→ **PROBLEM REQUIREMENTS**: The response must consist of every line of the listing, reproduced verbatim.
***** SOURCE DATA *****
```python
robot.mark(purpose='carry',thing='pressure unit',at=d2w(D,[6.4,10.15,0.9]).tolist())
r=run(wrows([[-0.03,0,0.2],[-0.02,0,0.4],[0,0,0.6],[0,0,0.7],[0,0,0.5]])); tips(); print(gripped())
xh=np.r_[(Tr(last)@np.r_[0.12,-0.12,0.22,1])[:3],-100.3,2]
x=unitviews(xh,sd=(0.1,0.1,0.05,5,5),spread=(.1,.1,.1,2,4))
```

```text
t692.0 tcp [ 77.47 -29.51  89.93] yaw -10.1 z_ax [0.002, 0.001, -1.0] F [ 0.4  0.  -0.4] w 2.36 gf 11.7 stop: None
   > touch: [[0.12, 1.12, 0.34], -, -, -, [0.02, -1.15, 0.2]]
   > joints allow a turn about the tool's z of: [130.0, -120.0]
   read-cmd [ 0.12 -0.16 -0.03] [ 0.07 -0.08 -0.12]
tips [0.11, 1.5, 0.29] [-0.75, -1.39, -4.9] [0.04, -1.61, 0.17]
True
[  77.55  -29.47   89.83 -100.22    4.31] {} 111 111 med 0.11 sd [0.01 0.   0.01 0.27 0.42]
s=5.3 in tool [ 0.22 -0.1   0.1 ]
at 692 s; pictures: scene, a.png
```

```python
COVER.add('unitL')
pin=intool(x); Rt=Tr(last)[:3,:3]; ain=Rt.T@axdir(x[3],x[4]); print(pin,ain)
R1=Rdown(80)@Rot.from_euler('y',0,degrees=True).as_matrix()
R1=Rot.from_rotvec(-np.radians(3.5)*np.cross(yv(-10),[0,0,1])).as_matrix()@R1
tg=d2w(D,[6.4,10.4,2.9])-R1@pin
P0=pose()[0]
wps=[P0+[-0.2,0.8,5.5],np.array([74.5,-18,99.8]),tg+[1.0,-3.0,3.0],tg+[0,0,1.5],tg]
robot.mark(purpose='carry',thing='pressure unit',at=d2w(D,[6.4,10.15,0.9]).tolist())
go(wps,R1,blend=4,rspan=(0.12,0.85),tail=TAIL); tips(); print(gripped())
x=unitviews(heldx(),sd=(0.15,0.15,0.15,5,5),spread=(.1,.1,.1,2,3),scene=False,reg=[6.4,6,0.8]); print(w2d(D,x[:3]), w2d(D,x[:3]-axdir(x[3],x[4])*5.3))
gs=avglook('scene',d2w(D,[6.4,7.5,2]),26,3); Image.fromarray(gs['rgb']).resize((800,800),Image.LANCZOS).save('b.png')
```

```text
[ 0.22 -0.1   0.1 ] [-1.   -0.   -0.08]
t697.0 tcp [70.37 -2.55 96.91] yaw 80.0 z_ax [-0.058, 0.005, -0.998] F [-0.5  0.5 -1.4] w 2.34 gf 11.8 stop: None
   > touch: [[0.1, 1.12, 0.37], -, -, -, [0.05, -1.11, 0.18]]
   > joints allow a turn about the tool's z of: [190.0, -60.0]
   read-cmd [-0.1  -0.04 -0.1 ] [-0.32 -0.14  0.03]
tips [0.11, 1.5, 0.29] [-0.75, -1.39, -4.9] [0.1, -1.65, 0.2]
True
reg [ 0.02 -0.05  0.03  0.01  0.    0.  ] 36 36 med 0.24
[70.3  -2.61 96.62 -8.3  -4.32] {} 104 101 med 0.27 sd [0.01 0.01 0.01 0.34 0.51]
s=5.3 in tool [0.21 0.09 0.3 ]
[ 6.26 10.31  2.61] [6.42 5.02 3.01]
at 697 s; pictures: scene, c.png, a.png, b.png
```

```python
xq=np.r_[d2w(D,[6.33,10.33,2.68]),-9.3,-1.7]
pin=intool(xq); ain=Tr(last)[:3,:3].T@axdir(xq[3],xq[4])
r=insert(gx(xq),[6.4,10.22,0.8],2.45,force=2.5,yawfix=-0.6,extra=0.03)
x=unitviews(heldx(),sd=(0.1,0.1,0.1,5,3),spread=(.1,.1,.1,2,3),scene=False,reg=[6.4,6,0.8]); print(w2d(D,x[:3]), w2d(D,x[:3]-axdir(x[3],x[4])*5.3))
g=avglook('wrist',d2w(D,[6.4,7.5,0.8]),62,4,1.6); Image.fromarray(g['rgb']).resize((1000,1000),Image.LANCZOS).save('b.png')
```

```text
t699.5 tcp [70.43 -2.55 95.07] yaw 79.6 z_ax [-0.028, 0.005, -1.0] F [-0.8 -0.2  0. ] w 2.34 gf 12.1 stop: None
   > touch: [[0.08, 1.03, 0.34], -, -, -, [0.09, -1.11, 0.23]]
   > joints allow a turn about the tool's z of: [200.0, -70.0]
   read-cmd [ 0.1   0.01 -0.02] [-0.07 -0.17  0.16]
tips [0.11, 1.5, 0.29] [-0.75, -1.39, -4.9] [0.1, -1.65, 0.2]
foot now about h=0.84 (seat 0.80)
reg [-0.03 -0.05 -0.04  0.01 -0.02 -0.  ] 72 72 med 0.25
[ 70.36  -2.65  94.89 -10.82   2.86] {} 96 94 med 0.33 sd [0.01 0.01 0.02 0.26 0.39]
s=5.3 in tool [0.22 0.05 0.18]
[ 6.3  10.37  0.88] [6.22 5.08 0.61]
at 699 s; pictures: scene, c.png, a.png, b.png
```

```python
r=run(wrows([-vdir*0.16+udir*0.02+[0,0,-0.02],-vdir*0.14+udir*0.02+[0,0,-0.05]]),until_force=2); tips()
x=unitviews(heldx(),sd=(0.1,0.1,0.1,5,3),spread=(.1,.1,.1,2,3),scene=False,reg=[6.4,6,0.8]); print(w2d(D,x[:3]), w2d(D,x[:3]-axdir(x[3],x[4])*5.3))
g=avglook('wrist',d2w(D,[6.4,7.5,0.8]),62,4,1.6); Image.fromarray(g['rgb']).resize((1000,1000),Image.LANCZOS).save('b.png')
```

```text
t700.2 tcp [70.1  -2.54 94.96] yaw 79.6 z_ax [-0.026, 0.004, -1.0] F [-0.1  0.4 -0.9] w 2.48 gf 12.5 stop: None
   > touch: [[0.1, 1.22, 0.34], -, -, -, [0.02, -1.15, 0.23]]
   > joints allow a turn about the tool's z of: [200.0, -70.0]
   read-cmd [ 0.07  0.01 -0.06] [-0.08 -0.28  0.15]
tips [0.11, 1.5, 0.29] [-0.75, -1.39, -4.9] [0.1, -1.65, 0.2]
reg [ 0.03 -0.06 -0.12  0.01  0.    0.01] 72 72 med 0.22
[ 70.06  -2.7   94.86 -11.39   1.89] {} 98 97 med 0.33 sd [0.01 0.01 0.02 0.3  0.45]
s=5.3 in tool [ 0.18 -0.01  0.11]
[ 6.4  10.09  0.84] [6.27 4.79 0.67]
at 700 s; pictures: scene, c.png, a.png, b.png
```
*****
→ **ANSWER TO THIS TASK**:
```python
robot.mark(purpose='carry',thing='pressure unit',at=d2w(D,[6.4,10.15,0.9]).tolist())
r=run(wrows([[-0.03,0,0.2],[-0.02,0,0.4],[0,0,0.6],[0,0,0.7],[0,0,0.5]])); tips(); print(gripped())
xh=np.r_[(Tr(last)@np.r_[0.12,-0.12,0.22,1])[:3],-100.3,2]
x=unitviews(xh,sd=(0.1,0.1,0.05,5,5),spread=(.1,.1,.1,2,4))
```

```text
t692.0 tcp [ 77.47 -29.51  89.93] yaw -10.1 z_ax [0.002, 0.001, -1.0] F [ 0.4  0.  -0.4] w 2.36 gf 11.7 stop: None
   > touch: [[0.12, 1.12, 0.34], -, -, -, [0.02, -1.15, 0.2]]
   > joints allow a turn about the tool's z of: [130.0, -120.0]
   read-cmd [ 0.12 -0.16 -0.03] [ 0.07 -0.08 -0.12]
tips [0.11, 1.5, 0.29] [-0.75, -1.39, -4.9] [0.04, -1.61, 0.17]
True
[  77.55  -29.47   89.83 -100.22    4.31] {} 111 111 med 0.11 sd [0.01 0.   0.01 0.27 0.42]
s=5.3 in tool [ 0.22 -0.1   0.1 ]
at 692 s; pictures: scene, a.png
```

```python
COVER.add('unitL')
pin=intool(x); Rt=Tr(last)[:3,:3]; ain=Rt.T@axdir(x[3],x[4]); print(pin,ain)
R1=Rdown(80)@Rot.from_euler('y',0,degrees=True).as_matrix()
R1=Rot.from_rotvec(-np.radians(3.5)*np.cross(yv(-10),[0,0,1])).as_matrix()@R1
tg=d2w(D,[6.4,10.4,2.9])-R1@pin
P0=pose()[0]
wps=[P0+[-0.2,0.8,5.5],np.array([74.5,-18,99.8]),tg+[1.0,-3.0,3.0],tg+[0,0,1.5],tg]
robot.mark(purpose='carry',thing='pressure unit',at=d2w(D,[6.4,10.15,0.9]).tolist())
go(wps,R1,blend=4,rspan=(0.12,0.85),tail=TAIL); tips(); print(gripped())
x=unitviews(heldx(),sd=(0.15,0.15,0.15,5,5),spread=(.1,.1,.1,2,3),scene=False,reg=[6.4,6,0.8]); print(w2d(D,x[:3]), w2d(D,x[:3]-axdir(x[3],x[4])*5.3))
gs=avglook('scene',d2w(D,[6.4,7.5,2]),26,3); Image.fromarray(gs['rgb']).resize((800,800),Image.LANCZOS).save('b.png')
```

```text
[ 0.22 -0.1   0.1 ] [-1.   -0.   -0.08]
t697.0 tcp [70.37 -2.55 96.91] yaw 80.0 z_ax [-0.058, 0.005, -0.998] F [-0.5  0.5 -1.4] w 2.34 gf 11.8 stop: None
   > touch: [[0.1, 1.12, 0.37], -, -, -, [0.05, -1.11, 0.18]]
   > joints allow a turn about the tool's z of: [190.0, -60.0]
   read-cmd [-0.1  -0.04 -0.1 ] [-0.32 -0.14  0.03]
tips [0.11, 1.5, 0.29] [-0.75, -1.39, -4.9] [0.1, -1.65, 0.2]
True
reg [ 0.02 -0.05  0.03  0.01  0.    0.  ] 36 36 med 0.24
[70.3  -2.61 96.62 -8.3  -4.32] {} 104 101 med 0.27 sd [0.01 0.01 0.01 0.34 0.51]
s=5.3 in tool [0.21 0.09 0.3 ]
[ 6.26 10.31  2.61] [6.42 5.02 3.01]
at 697 s; pictures: scene, c.png, a.png, b.png
```

```python
xq=np.r_[d2w(D,[6.33,10.33,2.68]),-9.3,-1.7]
pin=intool(xq); ain=Tr(last)[:3,:3].T@axdir(xq[3],xq[4])
r=insert(gx(xq),[6.4,10.22,0.8],2.45,force=2.5,yawfix=-0.6,extra=0.03)
x=unitviews(heldx(),sd=(0.1,0.1,0.1,5,3),spread=(.1,.1,.1,2,3),scene=False,reg=[6.4,6,0.8]); print(w2d(D,x[:3]), w2d(D,x[:3]-axdir(x[3],x[4])*5.3))
g=avglook('wrist',d2w(D,[6.4,7.5,0.8]),62,4,1.6); Image.fromarray(g['rgb']).resize((1000,1000),Image.LANCZOS).save('b.png')
```

```text
t699.5 tcp [70.43 -2.55 95.07] yaw 79.6 z_ax [-0.028, 0.005, -1.0] F [-0.8 -0.2  0. ] w 2.34 gf 12.1 stop: None
   > touch: [[0.08, 1.03, 0.34], -, -, -, [0.09, -1.11, 0.23]]
   > joints allow a turn about the tool's z of: [200.0, -70.0]
   read-cmd [ 0.1   0.01 -0.02] [-0.07 -0.17  0.16]
tips [0.11, 1.5, 0.29] [-0.75, -1.39, -4.9] [0.1, -1.65, 0.2]
foot now about h=0.84 (seat 0.80)
reg [-0.03 -0.05 -0.04  0.01 -0.02 -0.  ] 72 72 med 0.25
[ 70.36  -2.65  94.89 -10.82   2.86] {} 96 94 med 0.33 sd [0.01 0.01 0.02 0.26 0.39]
s=5.3 in tool [0.22 0.05 0.18]
[ 6.3  10.37  0.88] [6.22 5.08 0.61]
at 699 s; pictures: scene, c.png, a.png, b.png
```

```python
r=run(wrows([-vdir*0.16+udir*0.02+[0,0,-0.02],-vdir*0.14+udir*0.02+[0,0,-0.05]]),until_force=2); tips()
x=unitviews(heldx(),sd=(0.1,0.1,0.1,5,3),spread=(.1,.1,.1,2,3),scene=False,reg=[6.4,6,0.8]); print(w2d(D,x[:3]), w2d(D,x[:3]-axdir(x[3],x[4])*5.3))
g=avglook('wrist',d2w(D,[6.4,7.5,0.8]),62,4,1.6); Image.fromarray(g['rgb']).resize((1000,1000),Image.LANCZOS).save('b.png')
```

```text
t700.2 tcp [70.1  -2.54 94.96] yaw 79.6 z_ax [-0.026, 0.004, -1.0] F [-0.1  0.4 -0.9] w 2.48 gf 12.5 stop: None
   > touch: [[0.1, 1.22, 0.34], -, -, -, [0.02, -1.15, 0.23]]
   > joints allow a turn about the tool's z of: [200.0, -70.0]
   read-cmd [ 0.07  0.01 -0.06] [-0.08 -0.28  0.15]
tips [0.11, 1.5, 0.29] [-0.75, -1.39, -4.9] [0.1, -1.65, 0.2]
reg [ 0.03 -0.06 -0.12  0.01  0.    0.01] 72 72 med 0.22
[ 70.06  -2.7   94.86 -11.39   1.89] {} 98 97 med 0.33 sd [0.01 0.01 0.02 0.3  0.45]
s=5.3 in tool [ 0.18 -0.01  0.11]
[ 6.4  10.09  0.84] [6.27 4.79 0.67]
at 700 s; pictures: scene, c.png, a.png, b.png
```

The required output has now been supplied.